Tais situações evidenciam a inexistência de meios estruturais e humanos, e ausência de vontade política no município de Aveiro no que respeita aos seus animais e ao incumprimento da legislação nesta matéria. Efectivamente, o município continua a não possuir um abrigo oficial para os seus animais abandonados, nem existe uma resposta alternativa que permita salvaguardar os animais errantes, assim como a segurança da população e saúde pública.

Dada a gravidade e urgência desta situação exige-se que a Câmara Municipal de Aveiro estabeleça um protocolo com outra instituição, para que estes animais sejam acolhidos, esterilizados e encaminhados para adopção.
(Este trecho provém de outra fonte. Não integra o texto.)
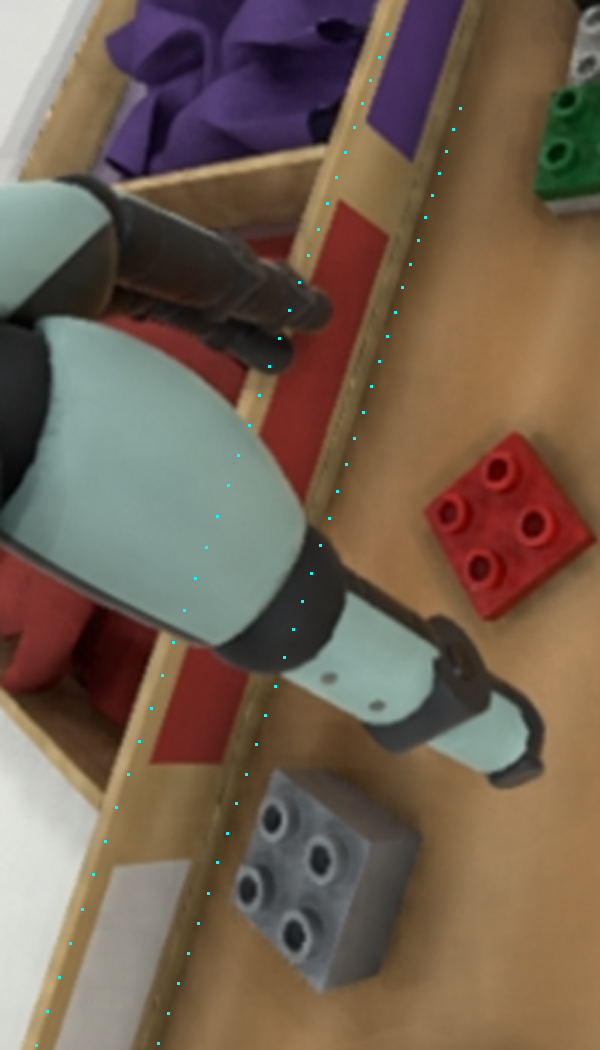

O PAN – Pessoas – Animais – Natureza considera urgente a construção de um canil municipal que albergue condignamente os animais errantes do concelho, bem como a realização de campanhas de esterilização, campanhas de adopção e colocação de microchips nos mesmos. Paralelamente, a autarquia deverá levar a cabo campanhas de sensibilização, com o objectivo de consciencializar a população para estas problemáticas e reduzir o abandono e os maus-tratos a animais.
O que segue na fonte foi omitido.